Is Work-Life Balance The Most Important Factor For A Career Change?
Working hours are a huge topic of debate in the UK as many people seem to believe the “work-life balance” in this country leaves a lot to be desired for. As the debate has grown in discussion over the past few years, working professionals are now putting this above other factors such as career progression and location when searching for a job. What does this mean for employers? They are now heavily committed to improving the work life balance. We have seen a number of new techniques actioned by bosses with the main approach being the ability for members of staff to work from home at least 1 day a week. Studies by Work-Wise show that the number of employees “working from home” in 2019 is up by 118,000 to a total of just over £1.6m.
By working from home, it gives employees the belief that their employers have a heightened level of trust in them. The micromanagement approach is an ideology that seems to be heavily outdated and working from home gives staff the ability to complete the tasks necessary without being constantly overseen. In addition to this, employees no longer have to spend hours commuting to and from the office. This is key as by freeing up this time (which is on average 2 hours a day) it allows staff to spend time with family, go to the gym or simply just relax- improving their general work-life balance.
However, employers have seen that there are sometimes difficulties in communication when the majority of staff are operating remotely. The issues in communication partly come in the form of the lack of group brainstorming to produce new ideas between staff and also a lack of colleague support when staff encounter issues. Moreover, it can be detrimental to the company culture as the opportunities to bond as a team are extremely limited.
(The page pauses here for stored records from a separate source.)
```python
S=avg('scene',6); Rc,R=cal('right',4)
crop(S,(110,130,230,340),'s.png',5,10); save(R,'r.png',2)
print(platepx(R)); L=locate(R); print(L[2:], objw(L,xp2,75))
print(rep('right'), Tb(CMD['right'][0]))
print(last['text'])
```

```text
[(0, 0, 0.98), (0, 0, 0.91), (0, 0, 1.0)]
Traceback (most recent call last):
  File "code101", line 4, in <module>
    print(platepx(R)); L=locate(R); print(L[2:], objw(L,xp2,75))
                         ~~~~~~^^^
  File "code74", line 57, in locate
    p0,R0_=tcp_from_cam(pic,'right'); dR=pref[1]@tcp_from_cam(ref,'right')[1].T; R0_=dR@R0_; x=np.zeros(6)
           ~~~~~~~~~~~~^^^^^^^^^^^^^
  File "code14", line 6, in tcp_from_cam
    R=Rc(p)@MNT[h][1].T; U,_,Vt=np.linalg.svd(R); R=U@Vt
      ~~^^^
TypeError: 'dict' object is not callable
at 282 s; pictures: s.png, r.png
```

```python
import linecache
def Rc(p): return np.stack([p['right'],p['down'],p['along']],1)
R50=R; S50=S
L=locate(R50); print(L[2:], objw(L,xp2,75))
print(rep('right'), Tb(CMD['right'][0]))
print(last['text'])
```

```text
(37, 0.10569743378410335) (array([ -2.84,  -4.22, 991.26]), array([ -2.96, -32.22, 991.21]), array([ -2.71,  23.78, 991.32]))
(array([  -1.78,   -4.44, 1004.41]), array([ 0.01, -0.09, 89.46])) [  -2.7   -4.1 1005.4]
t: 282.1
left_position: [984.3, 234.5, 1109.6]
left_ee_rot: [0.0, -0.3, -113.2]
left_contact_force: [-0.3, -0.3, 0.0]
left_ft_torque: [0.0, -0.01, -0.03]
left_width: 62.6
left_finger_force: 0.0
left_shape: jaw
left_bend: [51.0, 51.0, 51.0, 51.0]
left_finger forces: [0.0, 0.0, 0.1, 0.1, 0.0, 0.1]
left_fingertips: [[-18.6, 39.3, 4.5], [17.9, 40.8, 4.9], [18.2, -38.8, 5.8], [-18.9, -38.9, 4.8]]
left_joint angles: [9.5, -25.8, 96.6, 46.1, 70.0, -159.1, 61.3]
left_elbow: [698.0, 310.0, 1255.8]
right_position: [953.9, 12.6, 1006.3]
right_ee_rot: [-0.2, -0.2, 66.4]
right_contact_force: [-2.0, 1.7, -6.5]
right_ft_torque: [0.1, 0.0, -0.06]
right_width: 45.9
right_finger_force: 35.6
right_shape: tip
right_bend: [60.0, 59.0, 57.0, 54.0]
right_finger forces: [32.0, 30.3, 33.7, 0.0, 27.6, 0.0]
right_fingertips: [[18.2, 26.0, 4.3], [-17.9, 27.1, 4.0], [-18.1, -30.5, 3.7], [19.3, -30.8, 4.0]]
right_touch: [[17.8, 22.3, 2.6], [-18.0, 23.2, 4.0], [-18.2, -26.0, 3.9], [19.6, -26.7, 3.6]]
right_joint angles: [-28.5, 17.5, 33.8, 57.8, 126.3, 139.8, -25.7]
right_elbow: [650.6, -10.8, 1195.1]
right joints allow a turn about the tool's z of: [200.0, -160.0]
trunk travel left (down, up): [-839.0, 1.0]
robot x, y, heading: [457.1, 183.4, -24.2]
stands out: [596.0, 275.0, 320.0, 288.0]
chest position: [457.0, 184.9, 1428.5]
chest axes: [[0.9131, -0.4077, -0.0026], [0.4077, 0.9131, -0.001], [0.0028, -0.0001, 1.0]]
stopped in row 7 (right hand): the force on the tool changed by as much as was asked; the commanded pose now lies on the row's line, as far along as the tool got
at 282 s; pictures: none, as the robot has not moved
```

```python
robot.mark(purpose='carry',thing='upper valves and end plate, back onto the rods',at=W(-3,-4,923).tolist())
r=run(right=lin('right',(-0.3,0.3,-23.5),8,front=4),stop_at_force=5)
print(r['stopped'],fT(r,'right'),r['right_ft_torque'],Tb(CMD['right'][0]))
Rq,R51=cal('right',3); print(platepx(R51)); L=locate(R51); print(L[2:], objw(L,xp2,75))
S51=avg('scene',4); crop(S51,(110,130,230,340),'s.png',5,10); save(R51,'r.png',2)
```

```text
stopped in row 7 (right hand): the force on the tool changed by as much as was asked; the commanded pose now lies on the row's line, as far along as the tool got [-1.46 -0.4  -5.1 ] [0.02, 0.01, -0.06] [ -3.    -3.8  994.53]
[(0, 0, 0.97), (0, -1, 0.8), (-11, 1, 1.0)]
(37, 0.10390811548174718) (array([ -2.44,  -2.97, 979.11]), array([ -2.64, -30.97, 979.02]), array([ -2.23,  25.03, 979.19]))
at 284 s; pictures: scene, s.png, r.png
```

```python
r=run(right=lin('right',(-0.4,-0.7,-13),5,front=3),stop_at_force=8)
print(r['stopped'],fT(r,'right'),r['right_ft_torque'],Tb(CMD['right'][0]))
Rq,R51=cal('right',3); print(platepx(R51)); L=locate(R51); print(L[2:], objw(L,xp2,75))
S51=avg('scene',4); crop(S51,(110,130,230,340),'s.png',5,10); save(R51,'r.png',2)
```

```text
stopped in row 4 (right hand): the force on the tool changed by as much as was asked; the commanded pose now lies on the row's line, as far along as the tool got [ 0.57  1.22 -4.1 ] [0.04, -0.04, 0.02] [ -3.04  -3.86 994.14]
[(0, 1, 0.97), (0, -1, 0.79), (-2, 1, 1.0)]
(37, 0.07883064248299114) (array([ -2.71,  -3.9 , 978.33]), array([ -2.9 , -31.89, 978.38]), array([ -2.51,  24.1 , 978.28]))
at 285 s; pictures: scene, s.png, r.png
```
The results of working from homes can differ by industry. For example, in sales led businesses, it is sometimes seen as impossible to work from home as efficiently as it would be to do so in an office. A key component required to keep a sales workforce motivated and producing, is the natural energy/ “buzz” derived from the competitive office environment. This allows all staff to thrive off one another and reach their targets. On the contrary, by allowing staff to work from home, it enables workspace to be freed up. This gives companies the ability to grow their staff headcount without having to incur further costs such as moving to a bigger office.
It can be argued that the pros outweigh the cons and vice versa but with the trend increasing year on year, it looks like it’s here to stay!